Choosing and managing models
LlamaBoss runs open AI models that you download once and keep on your own PC. This guide covers picking a model that fits your hardware, what the sizes mean, and where everything lives.
- The model downloader
- What fits your hardware
- Why sizes vary
- Vision models
- Where models are stored
- Bringing your own model
The model downloader
Open the model menu — the pill at the top of the window — and choose Download models. You'll see a curated list, ordered from lightest to most capable. Every model is free, openly licensed, and downloads straight from its public source: no account or sign-up is required.
Pick one, press Download, and watch the progress bar. You can cancel mid-download and retry later; finished models show a checkmark. If it's your first time, LlamaBoss highlights a recommended starter that runs on nearly any modern PC.
What fits your hardware
Bigger models give better answers but need more memory — ideally video memory (VRAM) on your graphics card. As a rule of thumb, you want a little more VRAM than the model's file size. The curated list spans the whole range:
| Model | Size | Runs well on |
|---|---|---|
| Gemma 3 1B | 0.8 GB | Almost anything — integrated graphics, older laptops. |
| Llama 3.2 3B | 2.0 GB | Any modern PC, even CPU-only. The recommended starting point. |
| Gemma 4 E2B vision | 3.1 GB | Entry-level GPUs (4 GB VRAM) and recent laptops. |
| Gemma 4 E4B vision | 5.0 GB | Mid-range GPUs (6–8 GB VRAM). The best pick for most people. |
| gpt-oss 20B | 12.1 GB | Gaming GPUs with 13+ GB VRAM. Strong at reasoning, math, and code. |
| Gemma 4 26B A4B vision | 16.0 GB | 16 GB+ VRAM cards. Big-model knowledge at small-model speed. |
| Qwen 3.6 27B vision | 17.5 GB | 20 GB+ VRAM (RTX 4090 / 5090 class). Frontier-quality answers. |
| Gemma 4 31B vision | 19.6 GB | 20 GB+ VRAM. The highest-quality option in the list. |
Not sure? Start small. A model that responds quickly is more useful than one that barely fits — and you can download a bigger one any time.
Why sizes vary
Models in the list are quantized — compressed so they take a fraction of their original memory with very little quality loss. LlamaBoss's curated downloads use a well-balanced compression level that works on every kind of GPU, so you never have to think about it. The file size you see in the list is roughly the memory the model wants while running.
Vision models
Models marked as vision-capable can look at images: drop a screenshot or photo into the chat and ask about it. Vision models need a small companion file to process images — LlamaBoss downloads it automatically right after the main model and keeps the pair together, so vision simply works out of the box.
Where models are stored
By default, models live in C:\Users\<you>\AppData\Local\LlamaBoss\models, each in its own folder together with its vision companion if it has one. They stay there until you delete them — downloads are one-time.

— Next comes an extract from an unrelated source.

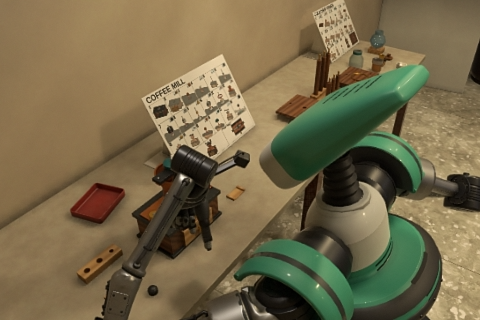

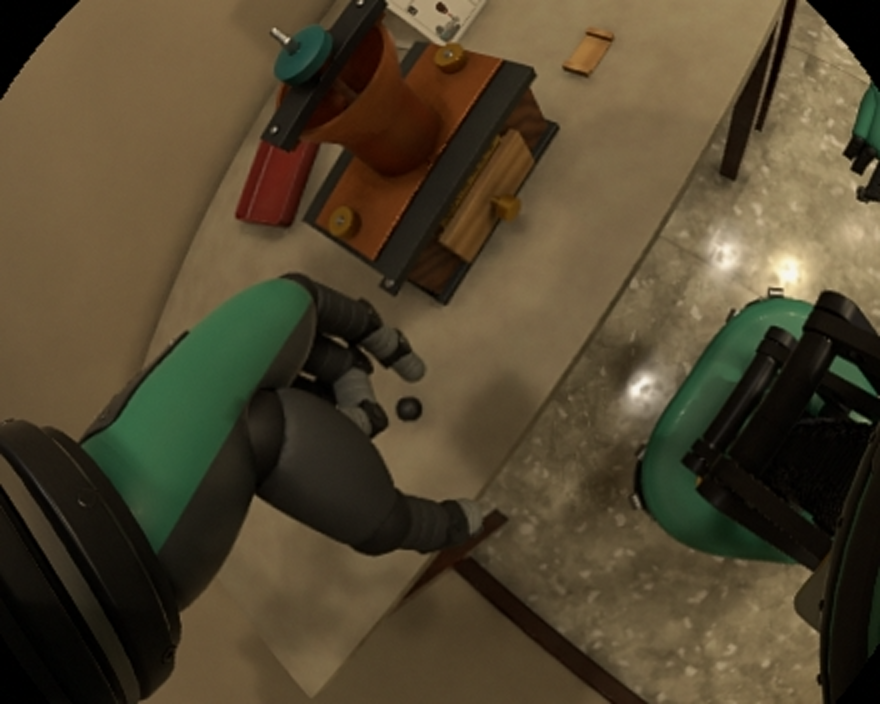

If you point LlamaBoss at your own models folder in Settings, downloads are saved loose in that folder instead, so they fit into however you already organize your collection.
Bringing your own model
Already have .gguf model files? Place them in your models folder and they'll appear in the model menu alongside the downloaded ones. Any model that works with llama.cpp works with LlamaBoss.